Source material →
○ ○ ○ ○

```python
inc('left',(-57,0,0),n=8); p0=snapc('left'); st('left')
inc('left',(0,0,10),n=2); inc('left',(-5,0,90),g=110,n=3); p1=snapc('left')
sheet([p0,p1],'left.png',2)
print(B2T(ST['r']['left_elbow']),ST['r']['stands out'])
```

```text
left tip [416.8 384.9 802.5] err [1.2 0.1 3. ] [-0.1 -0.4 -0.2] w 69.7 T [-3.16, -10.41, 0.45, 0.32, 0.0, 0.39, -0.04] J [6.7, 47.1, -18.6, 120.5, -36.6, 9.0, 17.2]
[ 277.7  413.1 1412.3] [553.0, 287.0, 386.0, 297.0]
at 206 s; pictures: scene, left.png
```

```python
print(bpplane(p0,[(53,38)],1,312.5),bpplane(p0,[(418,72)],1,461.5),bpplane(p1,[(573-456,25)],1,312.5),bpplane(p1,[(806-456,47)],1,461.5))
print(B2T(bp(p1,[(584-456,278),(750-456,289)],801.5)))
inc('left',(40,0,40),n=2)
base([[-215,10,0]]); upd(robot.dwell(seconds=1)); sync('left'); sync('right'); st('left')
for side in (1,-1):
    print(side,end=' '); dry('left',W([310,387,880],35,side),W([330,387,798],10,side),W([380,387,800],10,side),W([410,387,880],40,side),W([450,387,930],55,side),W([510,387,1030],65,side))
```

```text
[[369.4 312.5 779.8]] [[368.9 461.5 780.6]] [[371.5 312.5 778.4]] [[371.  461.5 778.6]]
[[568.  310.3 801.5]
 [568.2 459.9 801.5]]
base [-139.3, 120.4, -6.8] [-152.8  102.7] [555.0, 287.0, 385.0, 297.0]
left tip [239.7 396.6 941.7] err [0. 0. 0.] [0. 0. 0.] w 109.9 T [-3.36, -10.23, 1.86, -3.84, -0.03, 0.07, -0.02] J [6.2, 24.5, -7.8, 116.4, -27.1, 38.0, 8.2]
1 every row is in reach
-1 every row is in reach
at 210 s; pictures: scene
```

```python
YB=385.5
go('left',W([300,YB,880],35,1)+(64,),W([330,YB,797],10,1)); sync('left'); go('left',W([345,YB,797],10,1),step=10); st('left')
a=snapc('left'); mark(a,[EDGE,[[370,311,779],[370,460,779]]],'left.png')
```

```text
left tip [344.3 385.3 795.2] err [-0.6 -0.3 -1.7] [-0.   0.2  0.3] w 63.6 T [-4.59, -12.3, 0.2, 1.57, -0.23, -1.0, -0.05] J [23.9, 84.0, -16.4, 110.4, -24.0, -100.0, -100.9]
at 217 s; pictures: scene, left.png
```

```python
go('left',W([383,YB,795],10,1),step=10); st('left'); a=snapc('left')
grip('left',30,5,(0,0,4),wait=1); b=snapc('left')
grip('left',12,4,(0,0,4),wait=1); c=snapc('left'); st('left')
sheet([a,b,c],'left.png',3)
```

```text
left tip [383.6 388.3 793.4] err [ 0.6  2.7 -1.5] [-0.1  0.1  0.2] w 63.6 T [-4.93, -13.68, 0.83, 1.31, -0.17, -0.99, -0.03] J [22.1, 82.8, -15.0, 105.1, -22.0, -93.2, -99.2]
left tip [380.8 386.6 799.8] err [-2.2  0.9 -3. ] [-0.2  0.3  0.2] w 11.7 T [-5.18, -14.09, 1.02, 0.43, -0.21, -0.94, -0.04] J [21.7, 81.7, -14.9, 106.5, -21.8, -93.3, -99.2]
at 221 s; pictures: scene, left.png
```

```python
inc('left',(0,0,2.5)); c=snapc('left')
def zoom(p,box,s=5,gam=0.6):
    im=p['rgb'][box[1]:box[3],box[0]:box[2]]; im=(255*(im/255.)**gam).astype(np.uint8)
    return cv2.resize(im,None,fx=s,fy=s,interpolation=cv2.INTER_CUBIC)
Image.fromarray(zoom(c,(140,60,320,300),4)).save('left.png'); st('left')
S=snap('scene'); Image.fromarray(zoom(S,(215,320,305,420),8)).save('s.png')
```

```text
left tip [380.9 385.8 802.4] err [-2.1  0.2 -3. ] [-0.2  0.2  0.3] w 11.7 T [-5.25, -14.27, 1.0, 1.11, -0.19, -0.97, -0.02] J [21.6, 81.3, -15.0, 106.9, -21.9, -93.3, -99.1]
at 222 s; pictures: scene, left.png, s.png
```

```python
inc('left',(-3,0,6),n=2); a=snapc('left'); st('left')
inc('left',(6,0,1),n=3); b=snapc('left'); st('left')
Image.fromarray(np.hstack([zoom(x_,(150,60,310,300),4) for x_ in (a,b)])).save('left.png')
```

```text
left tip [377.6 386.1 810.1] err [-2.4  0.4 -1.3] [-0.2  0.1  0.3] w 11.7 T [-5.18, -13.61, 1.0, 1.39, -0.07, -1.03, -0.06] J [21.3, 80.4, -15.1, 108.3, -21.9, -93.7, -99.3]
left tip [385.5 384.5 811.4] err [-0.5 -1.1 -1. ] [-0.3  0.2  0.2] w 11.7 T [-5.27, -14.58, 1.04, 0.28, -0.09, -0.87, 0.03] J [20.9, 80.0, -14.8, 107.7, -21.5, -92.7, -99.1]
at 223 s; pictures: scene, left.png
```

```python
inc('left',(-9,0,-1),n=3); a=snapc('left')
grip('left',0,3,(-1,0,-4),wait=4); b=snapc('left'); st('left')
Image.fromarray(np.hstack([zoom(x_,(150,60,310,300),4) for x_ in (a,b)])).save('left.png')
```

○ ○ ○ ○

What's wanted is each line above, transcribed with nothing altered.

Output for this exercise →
```python
inc('left',(-57,0,0),n=8); p0=snapc('left'); st('left')
inc('left',(0,0,10),n=2); inc('left',(-5,0,90),g=110,n=3); p1=snapc('left')
sheet([p0,p1],'left.png',2)
print(B2T(ST['r']['left_elbow']),ST['r']['stands out'])
```

```text
left tip [416.8 384.9 802.5] err [1.2 0.1 3. ] [-0.1 -0.4 -0.2] w 69.7 T [-3.16, -10.41, 0.45, 0.32, 0.0, 0.39, -0.04] J [6.7, 47.1, -18.6, 120.5, -36.6, 9.0, 17.2]
[ 277.7  413.1 1412.3] [553.0, 287.0, 386.0, 297.0]
at 206 s; pictures: scene, left.png
```

```python
print(bpplane(p0,[(53,38)],1,312.5),bpplane(p0,[(418,72)],1,461.5),bpplane(p1,[(573-456,25)],1,312.5),bpplane(p1,[(806-456,47)],1,461.5))
print(B2T(bp(p1,[(584-456,278),(750-456,289)],801.5)))
inc('left',(40,0,40),n=2)
base([[-215,10,0]]); upd(robot.dwell(seconds=1)); sync('left'); sync('right'); st('left')
for side in (1,-1):
    print(side,end=' '); dry('left',W([310,387,880],35,side),W([330,387,798],10,side),W([380,387,800],10,side),W([410,387,880],40,side),W([450,387,930],55,side),W([510,387,1030],65,side))
```

```text
[[369.4 312.5 779.8]] [[368.9 461.5 780.6]] [[371.5 312.5 778.4]] [[371.  461.5 778.6]]
[[568.  310.3 801.5]
 [568.2 459.9 801.5]]
base [-139.3, 120.4, -6.8] [-152.8  102.7] [555.0, 287.0, 385.0, 297.0]
left tip [239.7 396.6 941.7] err [0. 0. 0.] [0. 0. 0.] w 109.9 T [-3.36, -10.23, 1.86, -3.84, -0.03, 0.07, -0.02] J [6.2, 24.5, -7.8, 116.4, -27.1, 38.0, 8.2]
1 every row is in reach
-1 every row is in reach
at 210 s; pictures: scene
```

```python
YB=385.5
go('left',W([300,YB,880],35,1)+(64,),W([330,YB,797],10,1)); sync('left'); go('left',W([345,YB,797],10,1),step=10); st('left')
a=snapc('left'); mark(a,[EDGE,[[370,311,779],[370,460,779]]],'left.png')
```

```text
left tip [344.3 385.3 795.2] err [-0.6 -0.3 -1.7] [-0.   0.2  0.3] w 63.6 T [-4.59, -12.3, 0.2, 1.57, -0.23, -1.0, -0.05] J [23.9, 84.0, -16.4, 110.4, -24.0, -100.0, -100.9]
at 217 s; pictures: scene, left.png
```

```python
go('left',W([383,YB,795],10,1),step=10); st('left'); a=snapc('left')
grip('left',30,5,(0,0,4),wait=1); b=snapc('left')
grip('left',12,4,(0,0,4),wait=1); c=snapc('left'); st('left')
sheet([a,b,c],'left.png',3)
```

```text
left tip [383.6 388.3 793.4] err [ 0.6  2.7 -1.5] [-0.1  0.1  0.2] w 63.6 T [-4.93, -13.68, 0.83, 1.31, -0.17, -0.99, -0.03] J [22.1, 82.8, -15.0, 105.1, -22.0, -93.2, -99.2]
left tip [380.8 386.6 799.8] err [-2.2  0.9 -3. ] [-0.2  0.3  0.2] w 11.7 T [-5.18, -14.09, 1.02, 0.43, -0.21, -0.94, -0.04] J [21.7, 81.7, -14.9, 106.5, -21.8, -93.3, -99.2]
at 221 s; pictures: scene, left.png
```

```python
inc('left',(0,0,2.5)); c=snapc('left')
def zoom(p,box,s=5,gam=0.6):
    im=p['rgb'][box[1]:box[3],box[0]:box[2]]; im=(255*(im/255.)**gam).astype(np.uint8)
    return cv2.resize(im,None,fx=s,fy=s,interpolation=cv2.INTER_CUBIC)
Image.fromarray(zoom(c,(140,60,320,300),4)).save('left.png'); st('left')
S=snap('scene'); Image.fromarray(zoom(S,(215,320,305,420),8)).save('s.png')
```

```text
left tip [380.9 385.8 802.4] err [-2.1  0.2 -3. ] [-0.2  0.2  0.3] w 11.7 T [-5.25, -14.27, 1.0, 1.11, -0.19, -0.97, -0.02] J [21.6, 81.3, -15.0, 106.9, -21.9, -93.3, -99.1]
at 222 s; pictures: scene, left.png, s.png
```

```python
inc('left',(-3,0,6),n=2); a=snapc('left'); st('left')
inc('left',(6,0,1),n=3); b=snapc('left'); st('left')
Image.fromarray(np.hstack([zoom(x_,(150,60,310,300),4) for x_ in (a,b)])).save('left.png')
```

```text
left tip [377.6 386.1 810.1] err [-2.4  0.4 -1.3] [-0.2  0.1  0.3] w 11.7 T [-5.18, -13.61, 1.0, 1.39, -0.07, -1.03, -0.06] J [21.3, 80.4, -15.1, 108.3, -21.9, -93.7, -99.3]
left tip [385.5 384.5 811.4] err [-0.5 -1.1 -1. ] [-0.3  0.2  0.2] w 11.7 T [-5.27, -14.58, 1.04, 0.28, -0.09, -0.87, 0.03] J [20.9, 80.0, -14.8, 107.7, -21.5, -92.7, -99.1]
at 223 s; pictures: scene, left.png
```

```python
inc('left',(-9,0,-1),n=3); a=snapc('left')
grip('left',0,3,(-1,0,-4),wait=4); b=snapc('left'); st('left')
Image.fromarray(np.hstack([zoom(x_,(150,60,310,300),4) for x_ in (a,b)])).save('left.png')
```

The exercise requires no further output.